Hundebesitzer haben Angst

„Da drüben auf dem Grasstreifen soll das Gift gelegen haben“, sagt eine ältere Dame, die mit ihrem Hund an diesem Morgen im Schlurrehm Gassi geht. Sie zeigt rüber zur Neuapostolischen Kirche. „Auf dieser Seite gehe ich nicht mehr“, sagt sie. Sie kennt niemanden persönlich, der ein Tier verloren hat. „Meine Schwiegertochter hat mich  gewarnt. Das mit den toten Hunden stand in diesem Internet.“

Auch eine andere Hundebesitzerin hat von den vergifteten Tieren gehört. Auch sie kennt keinen Betroffenen in dieser ruhigen Straße, in der sich rechts und links die Wohnblocks reihen. Dazwischen Rasenflächen und Grünstreifen. An dem vor der Kirche liegt überall Hundekot. Ganz frisch. Ganz alt.  Der Hundekotütenspender an der Ecke Ollnsstraße ist an diesem Morgen leer.
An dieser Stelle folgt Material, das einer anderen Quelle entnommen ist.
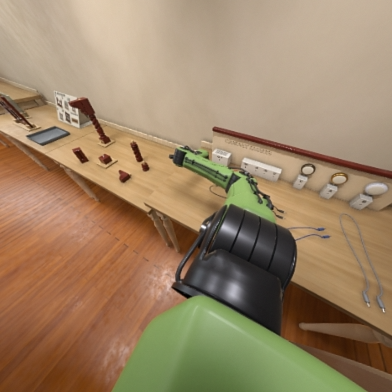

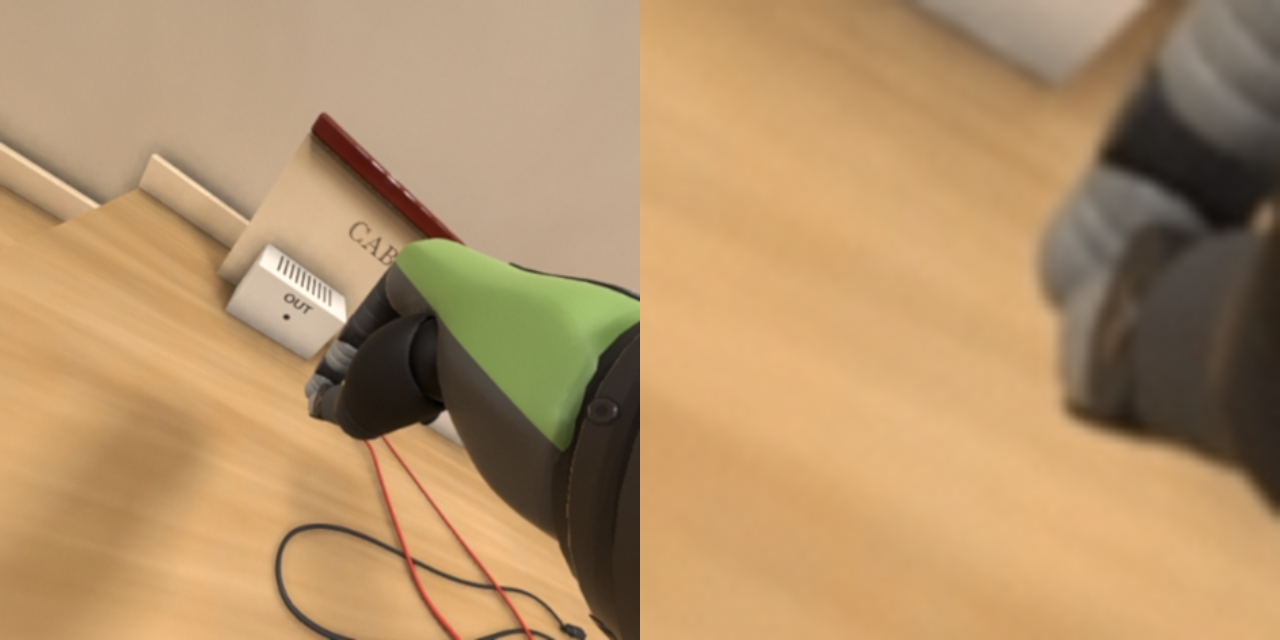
„Zwei Hunde aus einem Wohnblock sollen seit Tagen nicht mehr gesehen worden sein“, sagt die 35-Jährige Elmshornerin. Die Info kommt von einer Nachbarin. Eine andere Nachbarin berichtet von einem bitteren, widerlichen Geruch, den sie am 8. Juni im Schlurrehm, in Höhe der Kirche, deutlich wahrgenommen habe. Fakt ist: Die Elmshorner Polizei wurde an jenem 8. Juni darüber informiert, dass dort angeblich Gift versprüht worden sei. Zwei Beamte sind  auch vor Ort – aber erst um 23.50 Uhr. Feststellen können sie nichts. Anzeige will die Anruferin  nicht erstatten.

Niemand hat sich gemeldet

Auch eine Woche nach dem bestätigten Tod des einen Hundes hat sich niemand öffentlich gemeldet, der ebenfalls ein Tier verloren hat. „Das finde ich auch komisch“, sagt die Elmshornerin.
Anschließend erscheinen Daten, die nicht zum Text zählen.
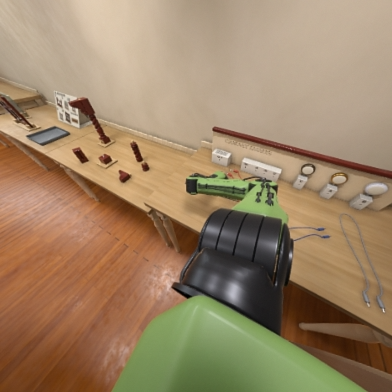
Sie will wissen, was mit ihrem Tier passiert ist. Wer die Verantwortung trägt. Doch selbst die Untersuchung des Blutes ihres toten Hundes hat keine Klarheit geschaffen.  
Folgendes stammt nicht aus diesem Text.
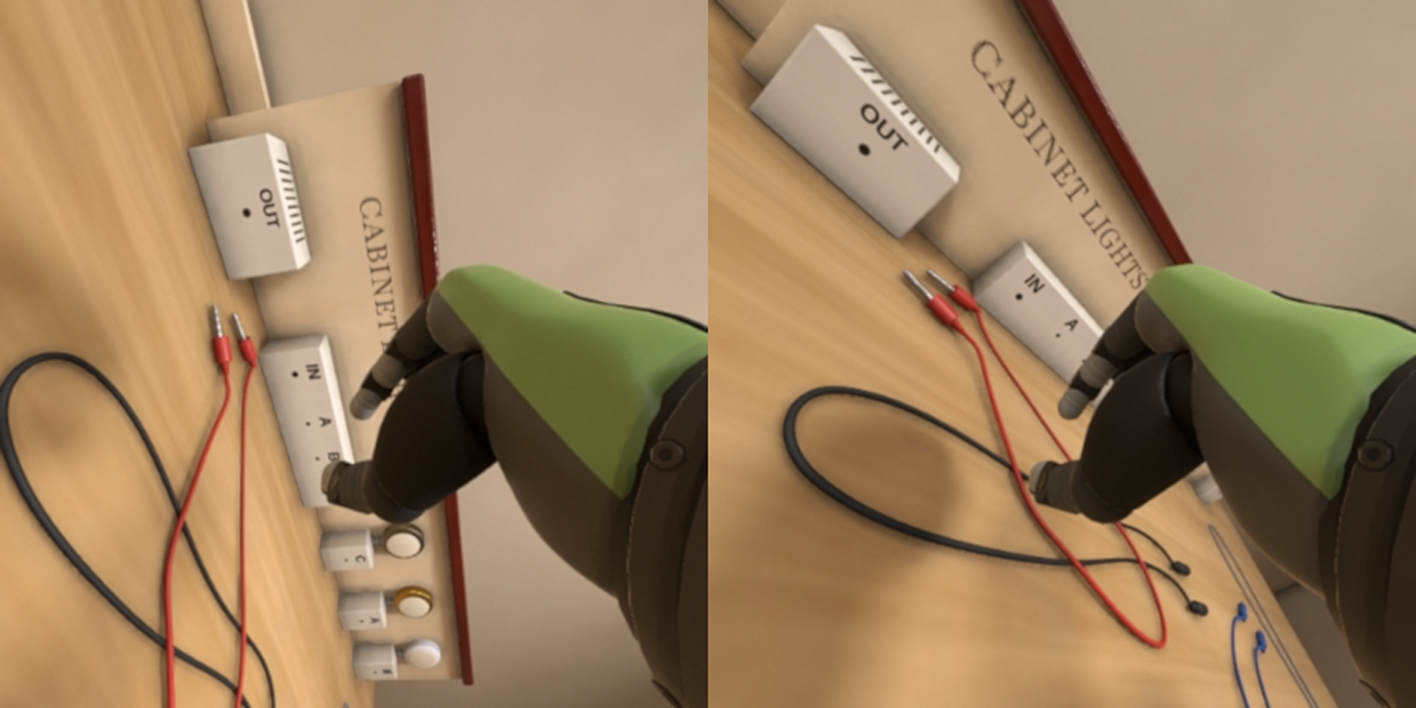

Vier getötete  Hunde im Schlurrehm wurden auf Facebook vermeldet. Verifizieren lässt sich das nicht. Ein Hund im Schlurrehm ist tot. Das ist zumindest ein Stück der Wahrheit. Ob er wirklich vergiftet wurde, steht  nicht zweifelsfrei fest. Aber es gibt Indizien, die diesen Verdacht nahe legen. Eine  Tat mit Vorsatz? Dafür gibt es – bisher – keine gesicherten Erkenntnisse.